Tidak sampai lima belas menit, aku kena tilang untuk yang kedua kalinya setelah aku menerobos jalan yang seharusnya digunakan oleh roda 4. Shit, padahal dua hari sebelumnya banyak kendaraan motor yang lewat jalan sana. Aku tak melihat rambu-rambu yang mengatakan bahwa jalan itu khusus roda 4. Aku berdalih atas keluguan dan ketidaktahuan diriku, tapi polisi tak mau mendengarnya. Perlu kau ketahui, uang disakuku tinggal 20.000 lagi, sudah habis dipungut di tilang yang pertama. Polisi itu kembali mengatakan, “tilang atau denda?”, aku jawab aku tak punya uang. Jadi kami sepakat, STNK motor teman ku di pegang dulu olehnya, sementara aku mencari ATM untuk mengambil uang. Di pinggir jalan sana yang aku lihat, seorang pengendara mobil yang masuk area proboden, dia dilepaskan begitu saja, bahkan polisi memberikan salam hormat kepadanya. Kau tahu karena apa? Karena plat nomor mobil itu berwarna merah. Dasar...

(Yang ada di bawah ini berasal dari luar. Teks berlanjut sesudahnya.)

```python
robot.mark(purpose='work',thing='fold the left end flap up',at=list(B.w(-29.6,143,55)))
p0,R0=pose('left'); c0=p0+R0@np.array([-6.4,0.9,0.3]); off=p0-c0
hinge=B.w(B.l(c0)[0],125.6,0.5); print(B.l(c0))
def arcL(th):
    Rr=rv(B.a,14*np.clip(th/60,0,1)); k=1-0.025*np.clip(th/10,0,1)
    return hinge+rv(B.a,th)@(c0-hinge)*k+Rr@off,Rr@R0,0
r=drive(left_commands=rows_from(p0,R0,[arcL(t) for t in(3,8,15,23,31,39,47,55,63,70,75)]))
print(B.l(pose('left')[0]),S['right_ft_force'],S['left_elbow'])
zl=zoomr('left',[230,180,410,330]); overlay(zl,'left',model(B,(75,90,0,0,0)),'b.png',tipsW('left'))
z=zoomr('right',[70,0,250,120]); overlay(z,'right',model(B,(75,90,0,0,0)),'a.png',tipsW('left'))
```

Ketika aku kembali ke tempat semula dari arah yang berlawanan, polisi yang lain justru ingin menilangku. “Hey mas, kalau nyalip itu jangan dari kiri!”, bentaknya.
“Pak, saya mau nebus STNK pak.”
“Oh iya silahkan mas”. Sikapnya langsung berubah 180 derajat.
Aku mengambil STNK itu dengan uang yang jauh lebih besar dari tilangan pertama, bayangkan, dua kali lipat. Tapi ok, daripada STNK itu harus diambil oleh temanku ke pengadilan, karena sorenya aku harus kembali ke Yogyakarta.

Baru setelah aku kembali ke Yogyakarta, seorang dosenku mengatakan bahwa tindakan seperti itu merupakan ulah oknum yang tidak bertanggung jawab. Uang yang aku berikan, kemungkinaan besar tidak akan masuk ke dalam kas negara, tapi masuk ke kantong pribadinya. Sial, mereka mempermainkanku. Aku tidak benci instransi polisi, sama sekali tidak. Aku hanya benci terhadap oknum-oknum yang lintah itu. Coba kau pikirkan, hanya karena beberapa oknum yang ada di Surabaya, aku sempat berpikir bahwa semua instansi polisi bermata duitan. Hanya karena satu atau dua orang, citra instansi bisa hancur berantakan.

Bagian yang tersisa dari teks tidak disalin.